What happens at Ballibay during the off-season? Well, for one thing, we make movies!

We’re delighted to announce that the new feature film Person Woman Man Camera TV is available to watch now through April 17 at the CINEQUEST Film and Creativity Festival online.

Strange, funny, and a little sad, it’s a quick romp at just 77 minutes - we hope you can watch it. Although produced by a summer camp,  it is personal artistic work and is not necessarily a film for kids - it has adult themes and strong language. Please watch the trailer before deciding to view as a family.

This is the second feature executive produced by the camp, shot and directed by Ballibay’s head of media: award-winning filmmaker Niav Conty. Ballibay director John Jannone produced the film and composed the score.
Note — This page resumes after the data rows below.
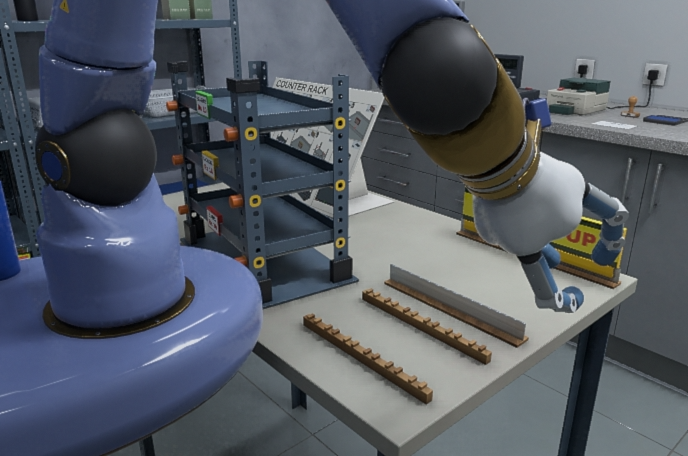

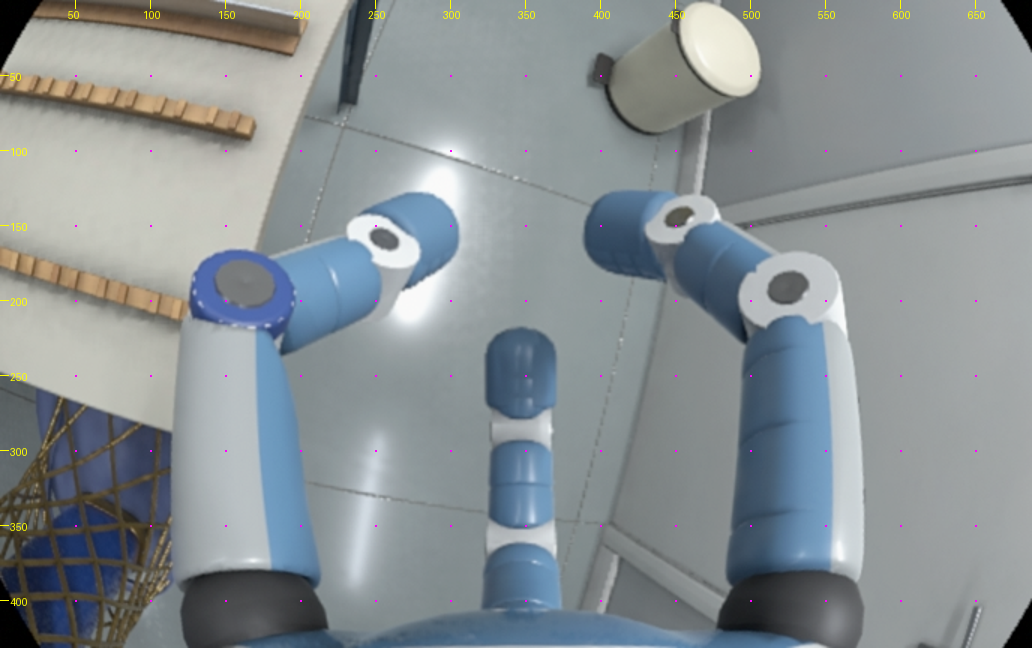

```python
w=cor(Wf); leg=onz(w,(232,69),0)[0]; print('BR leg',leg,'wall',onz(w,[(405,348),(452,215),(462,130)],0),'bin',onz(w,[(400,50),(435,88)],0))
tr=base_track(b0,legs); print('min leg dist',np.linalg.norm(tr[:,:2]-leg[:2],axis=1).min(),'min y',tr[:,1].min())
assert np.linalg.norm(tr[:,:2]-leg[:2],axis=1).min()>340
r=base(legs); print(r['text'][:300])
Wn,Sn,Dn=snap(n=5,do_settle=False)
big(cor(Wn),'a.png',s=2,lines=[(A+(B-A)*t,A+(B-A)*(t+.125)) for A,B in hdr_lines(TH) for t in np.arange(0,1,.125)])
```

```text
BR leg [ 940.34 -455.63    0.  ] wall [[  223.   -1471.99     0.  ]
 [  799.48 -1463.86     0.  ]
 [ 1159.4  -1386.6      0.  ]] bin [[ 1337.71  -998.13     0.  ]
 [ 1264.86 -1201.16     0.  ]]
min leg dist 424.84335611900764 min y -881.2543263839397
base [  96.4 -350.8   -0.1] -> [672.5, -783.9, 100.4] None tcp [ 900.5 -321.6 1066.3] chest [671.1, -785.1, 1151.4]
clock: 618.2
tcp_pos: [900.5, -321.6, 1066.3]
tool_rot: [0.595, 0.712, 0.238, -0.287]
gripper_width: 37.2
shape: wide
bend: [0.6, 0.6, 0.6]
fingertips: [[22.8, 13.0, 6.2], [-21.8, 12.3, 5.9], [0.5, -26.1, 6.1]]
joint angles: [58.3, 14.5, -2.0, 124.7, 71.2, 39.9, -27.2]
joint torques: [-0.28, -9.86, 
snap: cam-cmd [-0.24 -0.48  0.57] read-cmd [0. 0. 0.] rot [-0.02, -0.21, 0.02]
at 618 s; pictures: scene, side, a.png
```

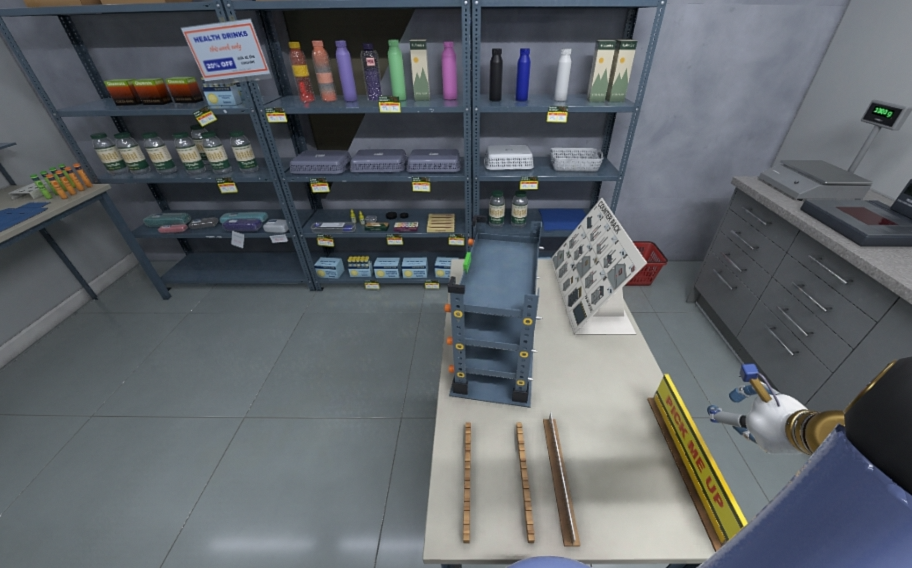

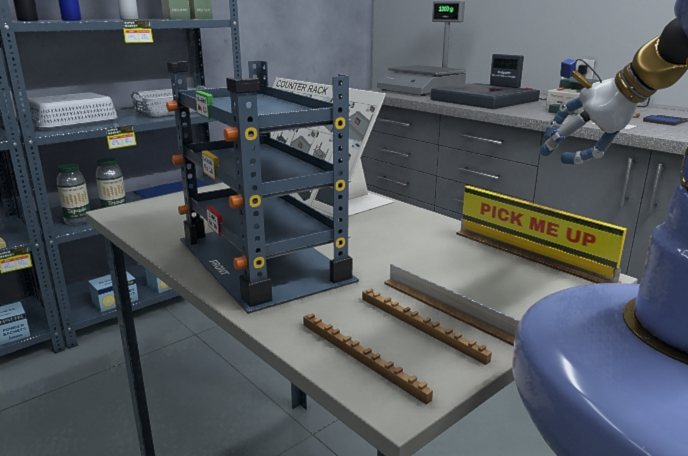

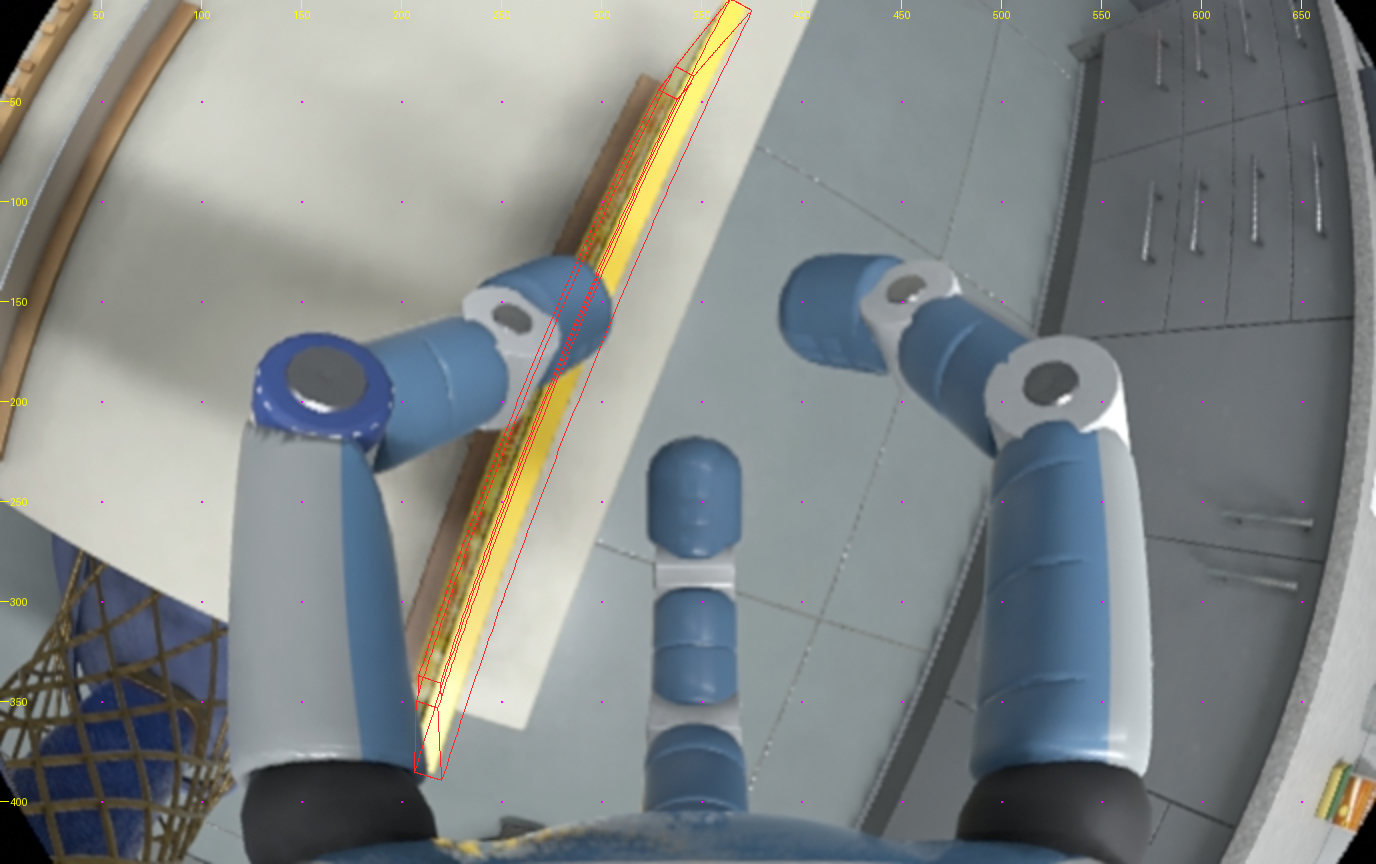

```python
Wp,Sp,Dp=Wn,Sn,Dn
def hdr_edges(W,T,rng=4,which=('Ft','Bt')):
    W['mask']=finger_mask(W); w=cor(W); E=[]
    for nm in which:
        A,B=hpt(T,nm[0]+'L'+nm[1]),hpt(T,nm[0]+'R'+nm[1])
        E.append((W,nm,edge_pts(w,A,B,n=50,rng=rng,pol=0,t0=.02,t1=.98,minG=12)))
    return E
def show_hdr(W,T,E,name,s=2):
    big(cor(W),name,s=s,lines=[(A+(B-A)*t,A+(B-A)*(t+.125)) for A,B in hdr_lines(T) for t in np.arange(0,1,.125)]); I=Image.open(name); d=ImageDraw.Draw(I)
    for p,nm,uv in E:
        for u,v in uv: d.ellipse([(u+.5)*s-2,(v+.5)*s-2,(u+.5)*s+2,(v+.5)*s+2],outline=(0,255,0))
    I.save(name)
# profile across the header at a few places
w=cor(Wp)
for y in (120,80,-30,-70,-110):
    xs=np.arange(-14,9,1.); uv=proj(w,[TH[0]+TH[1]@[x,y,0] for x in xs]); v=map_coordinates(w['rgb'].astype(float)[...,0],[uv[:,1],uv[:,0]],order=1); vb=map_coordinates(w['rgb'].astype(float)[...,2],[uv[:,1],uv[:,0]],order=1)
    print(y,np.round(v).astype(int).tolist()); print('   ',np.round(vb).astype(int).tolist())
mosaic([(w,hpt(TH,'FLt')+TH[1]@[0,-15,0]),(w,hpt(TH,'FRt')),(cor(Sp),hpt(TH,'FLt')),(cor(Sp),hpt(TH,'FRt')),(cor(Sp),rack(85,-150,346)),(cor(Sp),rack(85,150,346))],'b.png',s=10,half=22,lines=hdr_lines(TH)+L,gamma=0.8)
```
Person Woman Man Camera TV is a tragicomedy about romance, race, and remembering shot at camp in quarantine in the Fall of 2020. The wonderful Jay Ward and amazing Estelle Bajou enact the first and last days of a couple’s 7-year relationship: meeting during Ebola and Obama, breaking up during Covid and Trump.

Camp dad Mish Hassidim did the color grade, and camp mom Emily Zeitlyn is featured in the soundtrack on several songs with her band Arc Divers. The great bands Operators, Handsome Furs, and Divine Fits are also featured in the soundtrack alongside John’s original score.

Our previous film, Small Time, is available on Amazon PrimeApple TV, and Google Play. Winner of numerous awards internationally, including five awards for Best Feature, Small Time is a dark tale of rural poverty and addiction as seen through the eyes of a young girl  played by Audrey Grace Marshall (The Flight Attendant, The Fairly OddParents).

Small Time is also not necessarily a film for kids - it deals with harsh realities of growing up in the shadow of the opioid crisis. Please watch the trailer before deciding to view as a family.

Small Time was written, shot, and directed by Ballibay’s head of media Niav Conty, produced and with an an original score by camp director John Jannone. Executive producers were Camp Ballibay and Academy Award nominee Oren Moverman. David Edelstein, long time film critic for New York magazine and CBS Sunday Morning, says of Small Time, "every frame carries wonder and dread… [a film] worthy of our finest humanist directors."